コロナショックによる「在宅シフト」で、会社と個人の関係や働き方が改めて問われている。経営・マネージメント層に、新たに気づいた課題を聞く。7回目はカヤックの柳澤大輔社長。 【全画像をみる】【カヤック社長・柳澤大輔】「NO密オフィス」に改修してあえて出社を推奨。直接会って生まれる変化を楽しみたい カヤックは、ゲームや広告、ウェブサービス事業が中心のIT企業だ。直近では「うんこミュージアム」のプロデュースなどの事業だけでなく、給料もサイコロを振って決めるなど、万事自由で奇抜な会社として知られる。 当然、働き方も柔軟でリモートワークは7年前から導入。
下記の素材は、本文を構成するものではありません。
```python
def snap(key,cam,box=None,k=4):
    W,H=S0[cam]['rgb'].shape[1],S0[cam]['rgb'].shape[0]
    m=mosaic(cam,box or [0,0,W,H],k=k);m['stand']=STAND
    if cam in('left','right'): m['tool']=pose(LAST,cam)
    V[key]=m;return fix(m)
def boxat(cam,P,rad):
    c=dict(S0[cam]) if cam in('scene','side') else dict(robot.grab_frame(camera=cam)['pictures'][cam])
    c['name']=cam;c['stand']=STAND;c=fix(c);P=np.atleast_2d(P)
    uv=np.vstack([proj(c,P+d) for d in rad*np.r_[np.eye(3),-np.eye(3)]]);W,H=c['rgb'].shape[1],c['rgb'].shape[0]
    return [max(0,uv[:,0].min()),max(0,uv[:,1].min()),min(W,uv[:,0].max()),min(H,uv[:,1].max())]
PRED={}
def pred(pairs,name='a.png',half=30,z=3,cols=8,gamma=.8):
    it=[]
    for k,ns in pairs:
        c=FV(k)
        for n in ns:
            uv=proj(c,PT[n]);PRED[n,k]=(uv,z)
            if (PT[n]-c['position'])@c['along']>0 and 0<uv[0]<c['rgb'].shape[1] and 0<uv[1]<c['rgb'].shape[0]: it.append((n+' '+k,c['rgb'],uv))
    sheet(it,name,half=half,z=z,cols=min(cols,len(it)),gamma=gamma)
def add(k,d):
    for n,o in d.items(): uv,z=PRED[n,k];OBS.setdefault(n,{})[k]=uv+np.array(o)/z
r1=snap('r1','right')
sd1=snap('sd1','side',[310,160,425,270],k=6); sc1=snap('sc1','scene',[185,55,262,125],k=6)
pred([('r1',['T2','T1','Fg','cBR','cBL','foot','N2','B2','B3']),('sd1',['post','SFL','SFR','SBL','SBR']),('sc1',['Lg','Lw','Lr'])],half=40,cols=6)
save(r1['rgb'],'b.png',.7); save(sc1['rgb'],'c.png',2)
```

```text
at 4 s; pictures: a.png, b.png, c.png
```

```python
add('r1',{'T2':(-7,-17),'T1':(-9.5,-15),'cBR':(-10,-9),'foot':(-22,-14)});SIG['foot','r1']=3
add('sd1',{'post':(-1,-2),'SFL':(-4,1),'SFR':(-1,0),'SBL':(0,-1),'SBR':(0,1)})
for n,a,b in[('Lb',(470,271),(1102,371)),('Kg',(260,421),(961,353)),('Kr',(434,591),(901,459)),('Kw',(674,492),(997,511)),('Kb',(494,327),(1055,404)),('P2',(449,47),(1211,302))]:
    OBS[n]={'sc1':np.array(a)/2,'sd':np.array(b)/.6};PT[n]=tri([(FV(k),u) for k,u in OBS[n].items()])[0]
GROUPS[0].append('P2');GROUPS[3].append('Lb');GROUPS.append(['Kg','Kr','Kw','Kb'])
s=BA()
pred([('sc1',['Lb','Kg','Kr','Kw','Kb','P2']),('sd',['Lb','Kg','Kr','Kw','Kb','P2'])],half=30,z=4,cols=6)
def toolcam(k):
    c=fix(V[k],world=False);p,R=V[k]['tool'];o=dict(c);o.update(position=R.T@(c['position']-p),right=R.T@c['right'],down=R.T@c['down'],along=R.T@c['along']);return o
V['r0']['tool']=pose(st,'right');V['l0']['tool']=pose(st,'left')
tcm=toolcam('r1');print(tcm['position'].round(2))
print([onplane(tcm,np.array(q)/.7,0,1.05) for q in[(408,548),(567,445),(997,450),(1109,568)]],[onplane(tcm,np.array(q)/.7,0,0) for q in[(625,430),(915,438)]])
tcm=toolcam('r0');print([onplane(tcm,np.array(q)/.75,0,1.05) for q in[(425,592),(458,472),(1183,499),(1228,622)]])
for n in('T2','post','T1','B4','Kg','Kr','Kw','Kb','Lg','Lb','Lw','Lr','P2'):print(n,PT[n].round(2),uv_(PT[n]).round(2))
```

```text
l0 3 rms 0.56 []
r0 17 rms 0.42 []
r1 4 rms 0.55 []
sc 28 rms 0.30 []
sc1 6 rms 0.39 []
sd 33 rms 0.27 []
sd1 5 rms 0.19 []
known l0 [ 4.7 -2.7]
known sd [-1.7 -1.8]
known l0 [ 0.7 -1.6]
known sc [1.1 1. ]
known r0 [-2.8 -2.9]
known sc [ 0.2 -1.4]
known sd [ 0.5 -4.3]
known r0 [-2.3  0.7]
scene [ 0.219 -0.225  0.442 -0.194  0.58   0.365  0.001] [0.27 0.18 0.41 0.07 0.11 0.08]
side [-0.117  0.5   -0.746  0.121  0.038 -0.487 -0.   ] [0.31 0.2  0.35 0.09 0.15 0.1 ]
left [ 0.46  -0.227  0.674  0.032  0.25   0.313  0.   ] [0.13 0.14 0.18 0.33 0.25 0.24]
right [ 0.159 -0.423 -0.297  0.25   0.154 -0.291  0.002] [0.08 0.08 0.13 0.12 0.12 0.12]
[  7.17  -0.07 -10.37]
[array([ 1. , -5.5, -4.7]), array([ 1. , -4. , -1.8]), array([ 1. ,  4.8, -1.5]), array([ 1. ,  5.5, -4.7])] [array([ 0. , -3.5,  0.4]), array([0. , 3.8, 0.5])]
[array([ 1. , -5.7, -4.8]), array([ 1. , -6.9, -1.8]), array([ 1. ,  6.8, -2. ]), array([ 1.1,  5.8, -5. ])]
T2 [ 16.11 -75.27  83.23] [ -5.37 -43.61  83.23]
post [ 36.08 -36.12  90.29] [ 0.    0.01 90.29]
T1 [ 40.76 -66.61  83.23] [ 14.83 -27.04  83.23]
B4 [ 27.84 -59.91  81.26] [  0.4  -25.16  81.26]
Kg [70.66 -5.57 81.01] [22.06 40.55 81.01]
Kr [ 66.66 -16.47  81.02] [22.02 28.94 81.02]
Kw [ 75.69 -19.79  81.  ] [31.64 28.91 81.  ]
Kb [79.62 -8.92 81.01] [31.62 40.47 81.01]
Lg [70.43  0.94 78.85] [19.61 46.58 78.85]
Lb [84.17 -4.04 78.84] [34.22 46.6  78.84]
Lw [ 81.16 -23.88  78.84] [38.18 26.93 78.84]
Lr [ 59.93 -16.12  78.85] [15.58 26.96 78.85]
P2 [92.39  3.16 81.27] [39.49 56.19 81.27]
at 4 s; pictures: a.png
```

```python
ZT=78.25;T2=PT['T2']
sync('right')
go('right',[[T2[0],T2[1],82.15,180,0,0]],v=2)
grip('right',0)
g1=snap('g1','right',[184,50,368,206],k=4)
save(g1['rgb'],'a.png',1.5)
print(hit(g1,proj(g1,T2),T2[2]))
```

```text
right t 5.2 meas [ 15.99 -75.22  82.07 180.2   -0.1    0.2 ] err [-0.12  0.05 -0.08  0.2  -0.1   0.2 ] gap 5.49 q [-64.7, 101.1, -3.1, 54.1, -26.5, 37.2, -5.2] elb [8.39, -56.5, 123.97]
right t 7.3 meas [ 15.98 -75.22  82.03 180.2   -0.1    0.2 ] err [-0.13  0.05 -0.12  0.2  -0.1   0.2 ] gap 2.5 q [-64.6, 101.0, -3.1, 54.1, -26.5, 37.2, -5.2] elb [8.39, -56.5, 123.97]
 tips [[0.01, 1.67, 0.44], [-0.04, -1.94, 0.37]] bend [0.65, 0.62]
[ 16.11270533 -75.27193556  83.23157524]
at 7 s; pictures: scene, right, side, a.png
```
一見、コロナを機にさらにリモートワークを強化してもおかしくない。しかし、柳澤社長が打ち出した方針は、むしろ逆。「出社の推奨」だ。意図を聞いた。
3密避けるオフィスに改修
2月末から各自の判断でリモートワークに徐々に移行し 、カヤックも9割の社員がフルリモート体制でしたが、6月1日から出勤を再開しました。各チームの人数を半分以下に抑えつつ、順次、社員が出社しています。これまでもリモートで働く社員は多かったので、外出自粛期間中、仕事に大きな問題は起きませんでした。 むしろ悩んだのが出勤再開になったとき、どういう対策をとればいいのかということ。まだ感染の恐れがあるため、世の中的にも出社を躊躇する人は少なくない段階だろうと思います。 そこで出勤再開にあたって、思い切ってオフィスを3密を避けるレイアウトに大きく変えました。NO密閉空間、NO密集場所、NO密接場面の「NO密オフィス」です。 出社かリモートかで迷うようなら、会社としては出社を推奨もしています。もちろん、子どもの学校など家庭の都合でリモートでないと難しいという場合は、リモートワークも可能です。うちには7年前の2013年から、世界中どこからでも2~3カ月間、オフィスを借りてリモートで働いていい「旅する支社」という制度もあります。
もともと職住近接だった
一方で、2002年からカヤックは鎌倉に本社を置き、ここ数年は特に「職住近接」を掲げています。自然豊かな地域にオフィスも家もあり、みんなで仕事も生活も楽しもうという狙いです。現在、社員の4割にあたる約120人がオフィスのある鎌倉市内もしくは近郊に住んでいます。 彼らは徒歩や自転車、ローカル電車の江ノ島電鉄線で通勤しています。満員電車で時間や体力を奪われることがありません。結果、生活に比較的余裕がある。いつも何かと仲間がそばにいるので、助けや相談も求めやすい。職住近接には、そんな利点があります。 通勤ストレスの少ない鎌倉市近郊に住む社員の中には、「もう出社してもいいかな……」という人もいます。実際、自粛期間中も、家より集中できるため、会社で働くことを好む社員もいました。基本リモートでも、たまに会社に行くと気分転換にもなりますからね。 それでもまだ、人の集まるオフィスに行くのは躊躇する部分が残る。そういう社員の心理的負担は減らしたほうがいい。そう思って5月1日にすでにオフィスの改修を決めました。 出勤再開前日の5月31日の時点では、メインの開発棟のワーク・スペースの机の配置を、お互いに真向かいにならないよう、ジグザクに変更。階段も狭いところで対面ですれ違わないよう、一方通行の上り専用と下り専用に分けました。 順次、改修を進め、最も人が密集しやすい会議室は、人数制限を設け、向かい合わないレイアウトに変更。6月末までには、こちらも向かい合わないオンライン専用の会議室も作り、考えられる全ての改修を終える予定です。 新たな社内ルールも設けています。例えば、ワーク・スペースの定期的な換気。特に会議室は、外部と内部のCO2濃度計の差が600ppm以上あったら窓を開け、換気をしてから会議を開始する。 社員も自由参加で、レイアウトやルール変更のアイデア出しに加わってもらっているので、今後も良いアイデアが浮かべば、それに応じて変更を加えていく予定です。